Outsource your Robot; Watch Cat Videos
Verizon paid Bob hundreds of thousands of dollars per year to watch cat videos while Bob outsourced his work to a programmer in China. According to the LA Times, Bob hired a Chinese developer to do his job for $50,000/year, releasing himself from the tiresome duty of programming, “While the [outsourced] developer was working 9-to-5, Bob surfed the Web. At 9, he’d roll in and surf Reddit, watching cat videos. At 11:30 he’d grab some lunch. After lunch it was time for EBay for about an hour, when Bob migrated to Facebook. At 4:30, he’d email management, telling them what he had ‘done’ during the day, and at 5, he’d go home.”
What if Bob owned a robot that could do his work for him, instead of outsourcing to China? Moreover, what if Bob owned a fleet of robots that could deliver goods for Amazon.com, or work on the production line of General Motors? What if Bob owned millions of 3-D printers that produced jewelry upon demand or a fleet of androids that replaced thousands of office workers, or dexterous robots that harvest produce on 100 percent automated farms? What is the value of human labor when a machine can do it better, cheaper, and faster? How will humans earn a living?
BIG
Disruption of work begs for an answer to the question: “What is the purpose of work?” Historically, work has been tied to survival, but if machines can provide everything people need for minimal cost, then why work at all? Thus, some economists have developed the BIG idea. BIG stands for Basic Income Guarantee, and means, “all citizens receive an unconditional sum of money either from the government or public institution, in addition to any income received from elsewhere.”
The BIG idea goes back to ancient Greece; in 483BC Athens a rich vein of silver was discovered, there was a debate about what to do with the newfound wealth. Aristides argued for sharing in a form similar to today’s call for wealth redistribution, and Themistocles argued for using the fortuitous discovery to build warships. In a move reminiscent of modern day politics, the silver mine was drained to pay for warships.
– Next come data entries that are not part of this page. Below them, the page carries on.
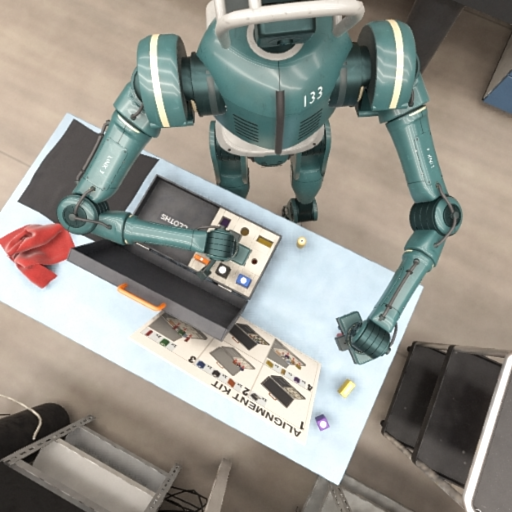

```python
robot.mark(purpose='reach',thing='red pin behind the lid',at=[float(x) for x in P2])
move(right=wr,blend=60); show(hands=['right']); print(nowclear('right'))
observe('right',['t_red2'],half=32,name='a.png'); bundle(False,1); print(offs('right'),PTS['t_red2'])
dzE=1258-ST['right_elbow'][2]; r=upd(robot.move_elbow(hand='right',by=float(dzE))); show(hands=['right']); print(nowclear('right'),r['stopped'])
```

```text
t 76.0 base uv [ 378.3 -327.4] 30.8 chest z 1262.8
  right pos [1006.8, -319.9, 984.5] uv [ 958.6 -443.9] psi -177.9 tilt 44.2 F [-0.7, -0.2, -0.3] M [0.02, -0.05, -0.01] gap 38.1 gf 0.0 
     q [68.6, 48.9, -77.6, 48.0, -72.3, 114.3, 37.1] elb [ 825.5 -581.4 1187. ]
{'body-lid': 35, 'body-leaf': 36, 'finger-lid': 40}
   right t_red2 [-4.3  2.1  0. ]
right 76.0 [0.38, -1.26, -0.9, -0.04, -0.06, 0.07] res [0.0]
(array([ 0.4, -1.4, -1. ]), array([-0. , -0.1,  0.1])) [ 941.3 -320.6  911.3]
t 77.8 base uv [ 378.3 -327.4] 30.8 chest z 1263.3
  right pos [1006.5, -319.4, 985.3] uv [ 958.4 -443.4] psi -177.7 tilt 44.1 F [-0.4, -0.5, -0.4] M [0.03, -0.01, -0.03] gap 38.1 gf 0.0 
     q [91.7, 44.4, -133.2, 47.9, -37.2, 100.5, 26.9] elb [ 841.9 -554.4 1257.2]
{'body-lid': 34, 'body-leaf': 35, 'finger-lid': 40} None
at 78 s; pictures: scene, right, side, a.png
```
One of the founding fathers of the USA, Thomas Paine (1737-1809) advocated BIG in his famous 1797 paper, Agrarian Justice. Paine considered anything in nature to be common property and therefore, should be shared by everyone. Similarly, technological advancement of artificial intelligence and the productivity of robotic laborers might be considered common property to be shared by everyone. More recently, the state of Alaska shares oil tax revenues with every person that has lived in Alaska for more than a year. The Alaska Permanent Fund established in 1976 has paid out more than $53 billion to its citizens. Each Alaskan received $2,072 in 2015. So, BIG isn’t as radical as some might claim.
Who Pays?
Clearly, none of this is free. Robots cost money to build and operate. Even if they manufacture themselves, there are costs associated with materials, energy, and distribution. The easiest solution is to tax labor-replacing technology. Bob of Verizon has shown us the way—outsourcing his $250,000/year job to a machine that cost him $50,000/year is not only practical, but smart, too. Assuming Verizon doesn’t object, a machine that produces $250,000 of value and pays $50,000 in taxes may be a sustainable business model for Bob, Verizon, and the government’s transfer payments. But, a human who prefers to watch cat videos all day is an unsolved problem we shall leave for another day.